To quantify the importance of ICU beds in reducing fatality, the expected number of fatal cases in the hypothetical scenario that no cap existed on the number of ICU bed, was compared with the actual number of fatal cases. Such expected number of fatal cases was estimated using the number of confirmed cases and an average CFR value calculated from the days prior to reaching the cap of ICU beds. This CFR number was ~8.45% as can be construed from Fig. 1a. The resulting expected number of fatal cases is shown in Fig. 1c, which follows the actual number of fatal cases, before ICU bed cap is reached, but remains below the actual number of cases ever since. The numbers for actual fatal cases, the expected fatal cases as well as the number of cases that receive intensive care are used to quantitatively estimate the effect of shortage of ICU beds on exacerbation of fatality rate. For this purpose, the fatality rate was estimated for critical cases who did not have access to standard ICU beds and was compared with that of those who had access to them, which are assumed to form ~40% of the cases.
This result is presented in Fig. 1d. Note that, as opposed to the fatality rate for the group that had access to ICU beds, the fatality rate of the group that did not have access to ICU is graphed only after March 8. The reason for doing so is that, the latter group essentially was non-existing before March 8, as the cap of ICU beds was not reached yet.
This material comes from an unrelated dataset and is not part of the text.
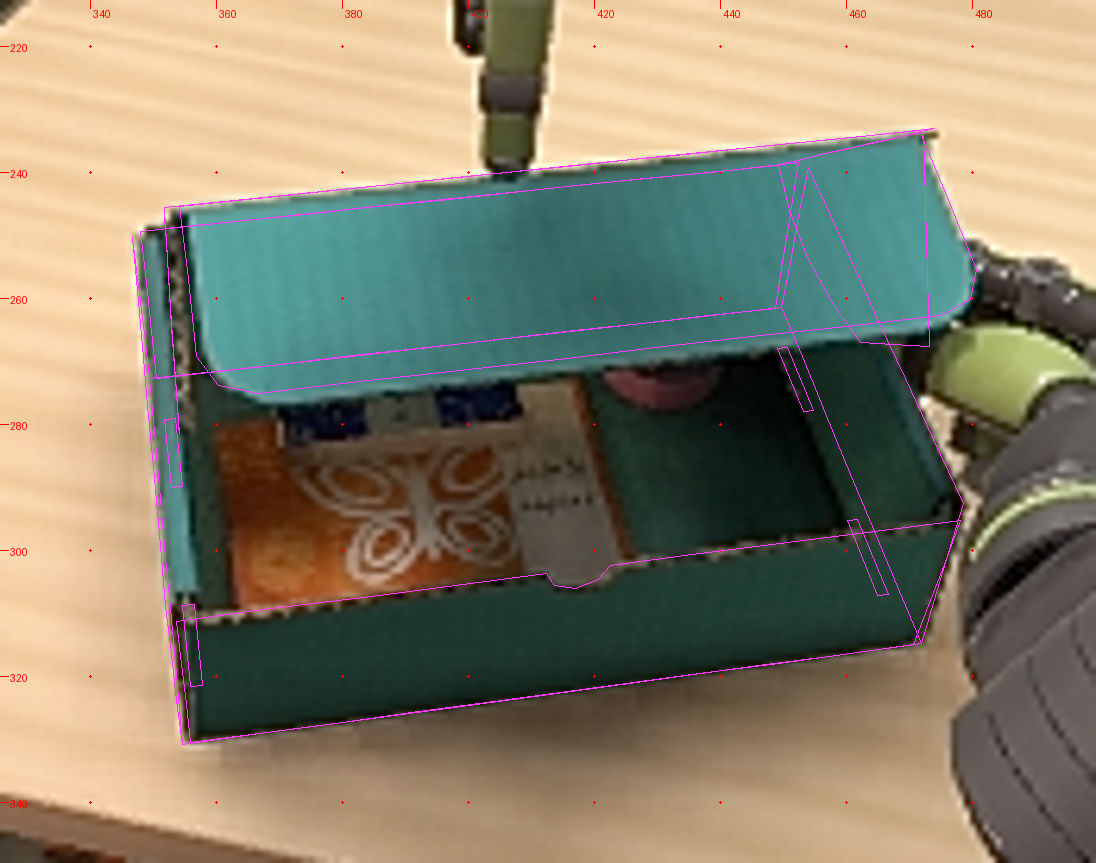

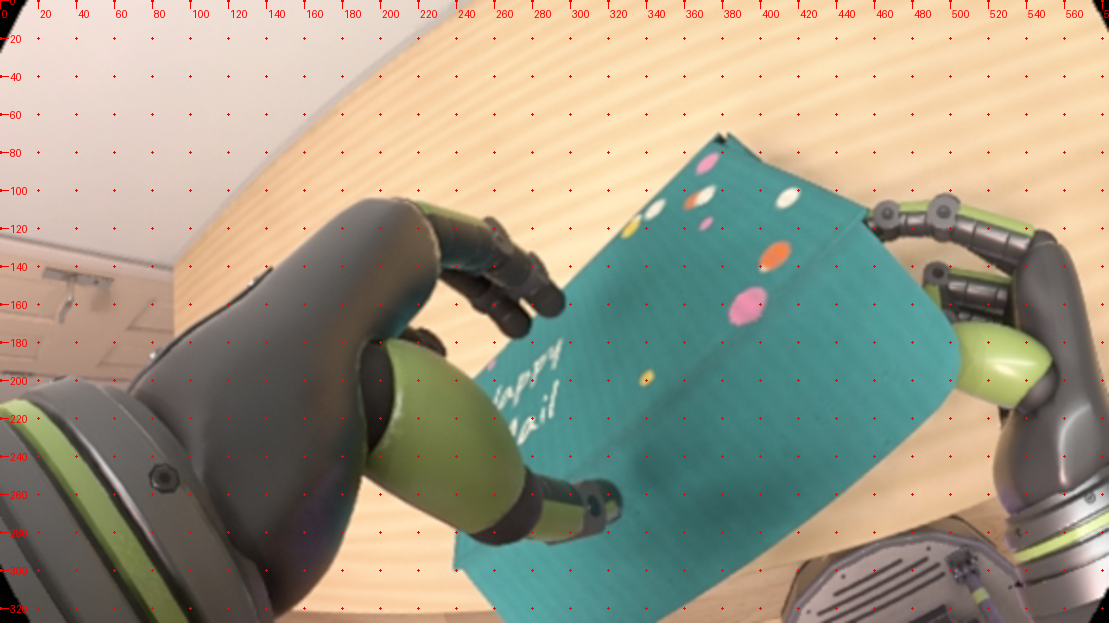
The fatality rate for the group, without access to ICU, spiked to ~96% right after the cap was reached and slowly stabilized at ~76%. This means that the chance of living for cases in need of intensive care, but not having access to it, was only about ~24% as opposed to the ~60% chance of living for the group that received the intensive care. The fatality rate of the group with no intensive care never reached 40%.
New York
Based on an 82% occupancy rate for ICU beds in New York, as reported in Wunsch et al. [25], we have estimated the number of available ICU beds in New York to be 850. Similar to Lombardy’s case, by assuming a 40% fatality rate for critical cases who receive intensive care, it is estimated that the cap of health care is reached when the fatality cases are 340, which occurs on March 26. Figure 1b depicts the CFR for New York over time. Interestingly, it is evident, that on March 26, there is a sudden raise in CFR value, which supports the hypothesis that reaching health care cap immediately exacerbates CFR.